Wie verliert man rasch zwei bis drei Milliarden Dollar?

In Börsenkreisen zerbricht man sich den Kopf, wie J.P. Morgan innert weniger Wochen 2 oder sogar 3 Milliarden Dollar verlieren kann. 

«Wie bäckt man einen 2-Milliarden-Verlust mittels synthetischen Krediten», fragte sich die «Financial Times».

Die Erklärungen, welche J.P. Morgan-Chef Jamie Dimon bisher lieferte, werden von Marktanalysten als nicht ausreichend empfunden:

  • Ein als fehlerhaft bezeichnetes Risiko-Berechnungsmodell für den VaR (Value at Risk).
  • Eine Repositionierung des Portfolios an synthetischen Krediten zur Absicherung der Bankrisiken im weltweiten Kreditgeschäft.
  • Beim Abwickeln der Absicherungsgeschäfte habe sich herausgestellt, dass die neue Strategie mangelhaft, zu komplex, schlecht vorbereitet, ausgeführt und kontrolliert wurde.

Jamie Dimons Antworten provizieren nur Fragen

Das heisst eine relativ harmlose Absicherungsstrategie verkehrt sich beim Abwickeln in ihr Gegenteil? 
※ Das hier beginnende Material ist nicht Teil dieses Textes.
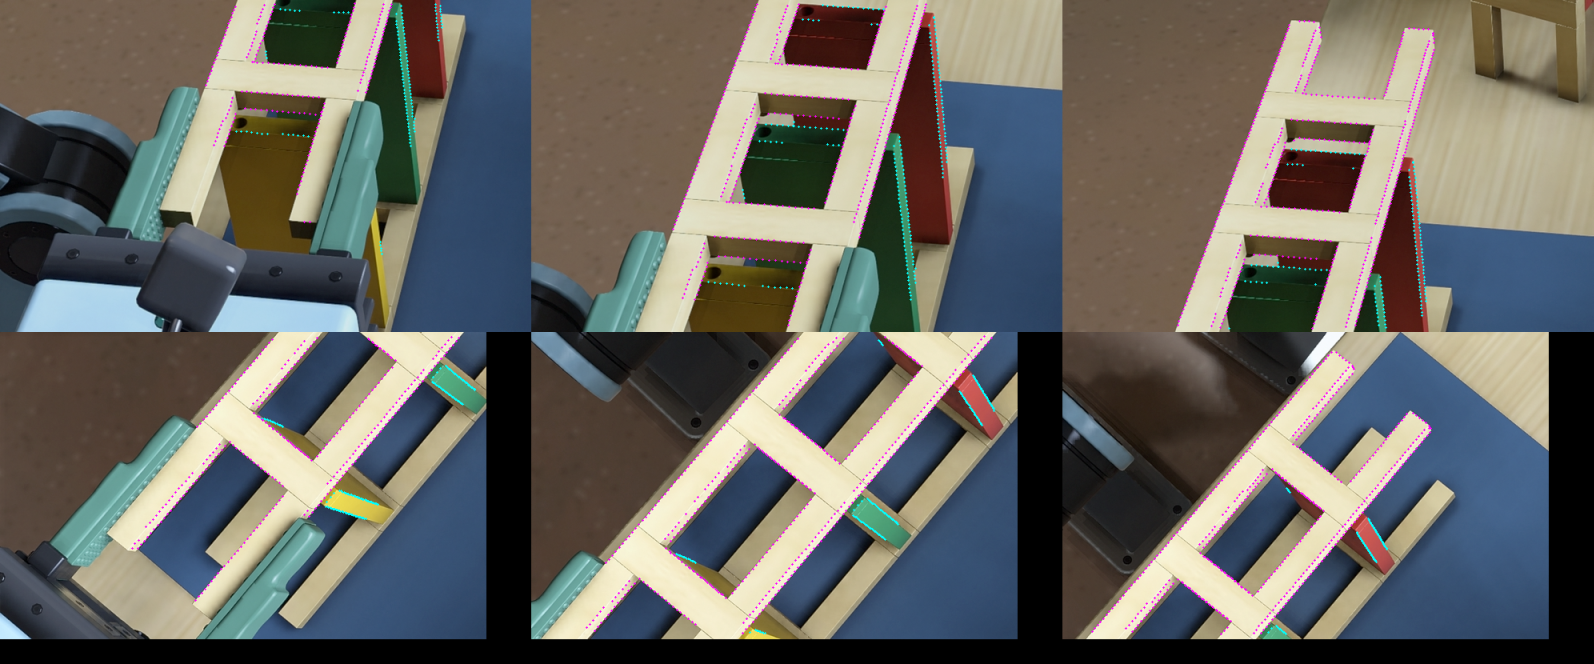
Die Spezialisten der «Financial Times» wagten einen Erklärungsversuch und rekonstruieren mögliche Verlust-Events anhand eines Index für weltweite Unternehmensanleihen: 

  • Wenn J. P. Morgan an eine Wirtschaftsabkühlung glaubte, sei ein sogenannter «Flattener» wohl die richtige Absicherungsstrategie auf den Index gewesen. 
  • Allerdings mache ein Eingreifen der Notenbank wie das der Europäischen Zentralbank eine solche Strategie zunichte.

Durchkreuzte EZB die Pläne?

Die EZB hat Ende 2011 als letzter Rückversicherer den Markt mit Billiggeld überschwemmt und damit die Marktkräfte ausgeschaltet. 

  • Was, wenn J.P. Morgan ihre Weltsicht von pessimistisch auf optimistisch umgeschaltet hat und massiv auf eine Wirtschaftserholung gesetzt hat?, fragen die FT-Analysten. Genau dies sei am Markt seit Anfang 2012 beobachtet worden. 
  • Und was, wenn der Markt dann erneut durchgeschüttelt wird, wie das im Gefolge des US-Wahlkampfes und mit der erneut aufflammenden Kreditkrise in Europa geschehen ist?

Hedge Funds auf der Gewinnerseite

Dann würde die Position massiv in die Verlustzone gedrückt, vor allem wenn der Marktteilnehmer versucht gewesen ist, seine anfänglichen Verluste überzukompensieren. 

Genau das war von einigen Hedge-Fund-Managern um Ostern herum beobachtet worden. Das «Wall Street Journal» nannte Namen. 

Trotzdem: Die schiere Grösse verwundert

Aber auch dann bräuchte es einen immenses Hebel in solchenGeschäfte, um Verluste in der Grössenordnung von 2 bis 3 Milliarden einzufahren. Und es bleibe ein Rätsel, weshalb J.P. Morgan die Fristigkeiten seiner Kreditabsicherungsgeschäfte nicht besser gemanagt habe, meinen die FT-Analysten.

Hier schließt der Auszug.